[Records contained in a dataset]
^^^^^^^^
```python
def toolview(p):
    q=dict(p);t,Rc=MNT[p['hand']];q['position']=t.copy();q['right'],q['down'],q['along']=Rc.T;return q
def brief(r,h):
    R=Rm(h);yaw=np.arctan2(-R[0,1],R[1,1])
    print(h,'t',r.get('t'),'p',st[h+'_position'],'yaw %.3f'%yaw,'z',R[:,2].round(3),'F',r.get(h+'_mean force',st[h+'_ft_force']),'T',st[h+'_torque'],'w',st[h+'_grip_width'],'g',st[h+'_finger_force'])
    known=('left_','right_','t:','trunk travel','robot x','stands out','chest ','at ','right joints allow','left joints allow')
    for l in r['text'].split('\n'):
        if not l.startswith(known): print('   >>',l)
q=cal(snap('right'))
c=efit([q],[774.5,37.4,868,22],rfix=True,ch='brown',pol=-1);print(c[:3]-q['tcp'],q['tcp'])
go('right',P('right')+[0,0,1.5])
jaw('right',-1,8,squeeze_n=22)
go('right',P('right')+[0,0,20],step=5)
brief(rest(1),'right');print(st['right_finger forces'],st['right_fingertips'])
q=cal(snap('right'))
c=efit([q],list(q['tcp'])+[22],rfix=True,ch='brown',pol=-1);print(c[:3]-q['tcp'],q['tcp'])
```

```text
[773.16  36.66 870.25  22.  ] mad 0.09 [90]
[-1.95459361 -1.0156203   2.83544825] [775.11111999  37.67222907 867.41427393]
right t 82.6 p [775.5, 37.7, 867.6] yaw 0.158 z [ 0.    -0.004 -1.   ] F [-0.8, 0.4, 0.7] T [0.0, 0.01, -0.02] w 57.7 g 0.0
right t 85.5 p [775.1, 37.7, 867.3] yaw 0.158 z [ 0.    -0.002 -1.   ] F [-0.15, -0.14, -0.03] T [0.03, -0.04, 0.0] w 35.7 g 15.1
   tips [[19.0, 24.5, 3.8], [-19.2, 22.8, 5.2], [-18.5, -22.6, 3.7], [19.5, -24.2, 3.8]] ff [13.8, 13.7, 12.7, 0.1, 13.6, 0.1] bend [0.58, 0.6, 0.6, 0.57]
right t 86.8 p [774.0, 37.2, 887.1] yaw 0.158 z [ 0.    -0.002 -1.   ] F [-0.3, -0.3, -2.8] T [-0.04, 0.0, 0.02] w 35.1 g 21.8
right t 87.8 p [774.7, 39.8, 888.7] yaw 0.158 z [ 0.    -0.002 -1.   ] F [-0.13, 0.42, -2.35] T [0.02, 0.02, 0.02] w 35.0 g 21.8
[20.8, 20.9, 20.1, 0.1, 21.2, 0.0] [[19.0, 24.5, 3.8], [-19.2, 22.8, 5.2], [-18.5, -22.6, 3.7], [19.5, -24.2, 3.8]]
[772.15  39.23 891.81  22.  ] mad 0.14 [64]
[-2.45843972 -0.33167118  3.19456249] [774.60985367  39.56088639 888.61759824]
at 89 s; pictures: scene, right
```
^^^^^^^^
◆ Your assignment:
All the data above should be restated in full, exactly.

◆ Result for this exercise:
```python
def toolview(p):
    q=dict(p);t,Rc=MNT[p['hand']];q['position']=t.copy();q['right'],q['down'],q['along']=Rc.T;return q
def brief(r,h):
    R=Rm(h);yaw=np.arctan2(-R[0,1],R[1,1])
    print(h,'t',r.get('t'),'p',st[h+'_position'],'yaw %.3f'%yaw,'z',R[:,2].round(3),'F',r.get(h+'_mean force',st[h+'_ft_force']),'T',st[h+'_torque'],'w',st[h+'_grip_width'],'g',st[h+'_finger_force'])
    known=('left_','right_','t:','trunk travel','robot x','stands out','chest ','at ','right joints allow','left joints allow')
    for l in r['text'].split('\n'):
        if not l.startswith(known): print('   >>',l)
q=cal(snap('right'))
c=efit([q],[774.5,37.4,868,22],rfix=True,ch='brown',pol=-1);print(c[:3]-q['tcp'],q['tcp'])
go('right',P('right')+[0,0,1.5])
jaw('right',-1,8,squeeze_n=22)
go('right',P('right')+[0,0,20],step=5)
brief(rest(1),'right');print(st['right_finger forces'],st['right_fingertips'])
q=cal(snap('right'))
c=efit([q],list(q['tcp'])+[22],rfix=True,ch='brown',pol=-1);print(c[:3]-q['tcp'],q['tcp'])
```

```text
[773.16  36.66 870.25  22.  ] mad 0.09 [90]
[-1.95459361 -1.0156203   2.83544825] [775.11111999  37.67222907 867.41427393]
right t 82.6 p [775.5, 37.7, 867.6] yaw 0.158 z [ 0.    -0.004 -1.   ] F [-0.8, 0.4, 0.7] T [0.0, 0.01, -0.02] w 57.7 g 0.0
right t 85.5 p [775.1, 37.7, 867.3] yaw 0.158 z [ 0.    -0.002 -1.   ] F [-0.15, -0.14, -0.03] T [0.03, -0.04, 0.0] w 35.7 g 15.1
   tips [[19.0, 24.5, 3.8], [-19.2, 22.8, 5.2], [-18.5, -22.6, 3.7], [19.5, -24.2, 3.8]] ff [13.8, 13.7, 12.7, 0.1, 13.6, 0.1] bend [0.58, 0.6, 0.6, 0.57]
right t 86.8 p [774.0, 37.2, 887.1] yaw 0.158 z [ 0.    -0.002 -1.   ] F [-0.3, -0.3, -2.8] T [-0.04, 0.0, 0.02] w 35.1 g 21.8
right t 87.8 p [774.7, 39.8, 888.7] yaw 0.158 z [ 0.    -0.002 -1.   ] F [-0.13, 0.42, -2.35] T [0.02, 0.02, 0.02] w 35.0 g 21.8
[20.8, 20.9, 20.1, 0.1, 21.2, 0.0] [[19.0, 24.5, 3.8], [-19.2, 22.8, 5.2], [-18.5, -22.6, 3.7], [19.5, -24.2, 3.8]]
[772.15  39.23 891.81  22.  ] mad 0.14 [64]
[-2.45843972 -0.33167118  3.19456249] [774.60985367  39.56088639 888.61759824]
at 89 s; pictures: scene, right
```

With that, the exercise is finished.